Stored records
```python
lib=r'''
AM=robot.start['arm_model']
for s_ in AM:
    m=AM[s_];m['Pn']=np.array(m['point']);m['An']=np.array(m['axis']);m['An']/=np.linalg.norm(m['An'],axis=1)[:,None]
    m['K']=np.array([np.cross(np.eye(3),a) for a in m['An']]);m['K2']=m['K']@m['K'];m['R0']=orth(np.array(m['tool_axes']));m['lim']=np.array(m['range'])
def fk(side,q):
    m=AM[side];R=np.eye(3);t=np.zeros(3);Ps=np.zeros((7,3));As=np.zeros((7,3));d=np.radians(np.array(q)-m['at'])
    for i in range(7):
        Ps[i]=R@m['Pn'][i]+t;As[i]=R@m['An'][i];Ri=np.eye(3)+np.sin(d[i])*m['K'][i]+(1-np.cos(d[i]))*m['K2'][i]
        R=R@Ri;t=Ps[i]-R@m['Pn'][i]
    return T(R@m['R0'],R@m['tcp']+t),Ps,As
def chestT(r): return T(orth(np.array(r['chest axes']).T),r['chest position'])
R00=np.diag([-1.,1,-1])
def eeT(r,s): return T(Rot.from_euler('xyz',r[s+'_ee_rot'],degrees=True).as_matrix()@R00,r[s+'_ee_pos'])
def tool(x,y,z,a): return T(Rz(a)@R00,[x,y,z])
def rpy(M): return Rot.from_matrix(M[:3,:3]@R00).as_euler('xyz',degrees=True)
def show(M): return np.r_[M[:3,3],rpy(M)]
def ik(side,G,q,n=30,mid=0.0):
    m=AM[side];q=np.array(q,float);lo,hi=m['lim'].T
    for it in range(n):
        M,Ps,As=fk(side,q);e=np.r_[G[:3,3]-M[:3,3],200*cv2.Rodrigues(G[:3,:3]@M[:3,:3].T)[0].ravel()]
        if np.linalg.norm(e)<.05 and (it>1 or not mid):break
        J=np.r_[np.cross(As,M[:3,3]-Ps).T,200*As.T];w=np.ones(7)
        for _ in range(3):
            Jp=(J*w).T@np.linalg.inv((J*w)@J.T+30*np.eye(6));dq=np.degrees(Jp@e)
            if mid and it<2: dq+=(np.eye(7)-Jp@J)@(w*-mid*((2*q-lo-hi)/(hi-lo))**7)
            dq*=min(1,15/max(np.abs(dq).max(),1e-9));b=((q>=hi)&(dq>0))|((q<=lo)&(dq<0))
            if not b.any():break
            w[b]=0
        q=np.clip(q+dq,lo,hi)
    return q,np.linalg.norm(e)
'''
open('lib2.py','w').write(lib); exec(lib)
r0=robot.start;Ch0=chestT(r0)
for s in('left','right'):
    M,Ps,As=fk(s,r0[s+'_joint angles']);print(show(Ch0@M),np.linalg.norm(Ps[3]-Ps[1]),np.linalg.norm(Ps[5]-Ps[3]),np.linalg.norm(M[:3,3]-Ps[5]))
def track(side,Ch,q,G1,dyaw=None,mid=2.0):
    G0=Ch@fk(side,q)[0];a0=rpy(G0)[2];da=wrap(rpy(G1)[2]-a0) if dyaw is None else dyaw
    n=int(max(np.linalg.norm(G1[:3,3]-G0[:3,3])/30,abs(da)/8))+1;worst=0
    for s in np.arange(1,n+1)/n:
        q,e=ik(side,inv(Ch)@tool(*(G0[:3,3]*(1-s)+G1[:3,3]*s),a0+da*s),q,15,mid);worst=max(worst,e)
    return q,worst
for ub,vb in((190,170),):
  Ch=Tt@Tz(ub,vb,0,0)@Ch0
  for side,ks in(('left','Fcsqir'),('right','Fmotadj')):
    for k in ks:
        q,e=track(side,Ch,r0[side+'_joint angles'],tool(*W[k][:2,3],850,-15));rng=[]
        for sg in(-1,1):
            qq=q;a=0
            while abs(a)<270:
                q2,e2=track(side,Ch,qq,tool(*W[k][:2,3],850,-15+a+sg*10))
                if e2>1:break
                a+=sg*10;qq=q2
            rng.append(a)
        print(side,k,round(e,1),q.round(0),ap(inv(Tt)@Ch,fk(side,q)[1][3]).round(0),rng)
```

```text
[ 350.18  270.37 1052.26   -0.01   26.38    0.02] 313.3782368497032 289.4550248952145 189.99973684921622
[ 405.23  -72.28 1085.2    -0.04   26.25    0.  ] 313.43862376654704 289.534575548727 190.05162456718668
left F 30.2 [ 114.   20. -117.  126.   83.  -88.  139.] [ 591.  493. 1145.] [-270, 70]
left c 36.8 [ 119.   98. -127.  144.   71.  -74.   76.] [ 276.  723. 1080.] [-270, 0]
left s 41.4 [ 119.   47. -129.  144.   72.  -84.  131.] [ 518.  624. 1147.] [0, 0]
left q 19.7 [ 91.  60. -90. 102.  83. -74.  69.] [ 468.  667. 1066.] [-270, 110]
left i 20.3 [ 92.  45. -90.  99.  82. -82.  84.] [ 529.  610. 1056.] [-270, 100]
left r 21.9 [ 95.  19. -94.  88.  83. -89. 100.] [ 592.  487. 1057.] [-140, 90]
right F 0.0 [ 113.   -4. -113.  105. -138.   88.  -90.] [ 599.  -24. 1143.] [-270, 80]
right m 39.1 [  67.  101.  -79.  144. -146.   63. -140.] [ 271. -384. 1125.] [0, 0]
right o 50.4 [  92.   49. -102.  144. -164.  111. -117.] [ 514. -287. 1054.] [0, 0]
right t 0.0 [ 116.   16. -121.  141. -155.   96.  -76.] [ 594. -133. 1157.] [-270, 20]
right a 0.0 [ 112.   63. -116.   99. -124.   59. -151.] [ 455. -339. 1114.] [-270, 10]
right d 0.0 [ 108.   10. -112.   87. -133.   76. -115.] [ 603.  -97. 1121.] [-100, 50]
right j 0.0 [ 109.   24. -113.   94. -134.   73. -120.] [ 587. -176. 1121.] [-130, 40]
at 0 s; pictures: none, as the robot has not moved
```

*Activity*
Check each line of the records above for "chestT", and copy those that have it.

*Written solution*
def chestT(r): return T(orth(np.array(r['chest axes']).T),r['chest position'])
r0=robot.start;Ch0=chestT(r0)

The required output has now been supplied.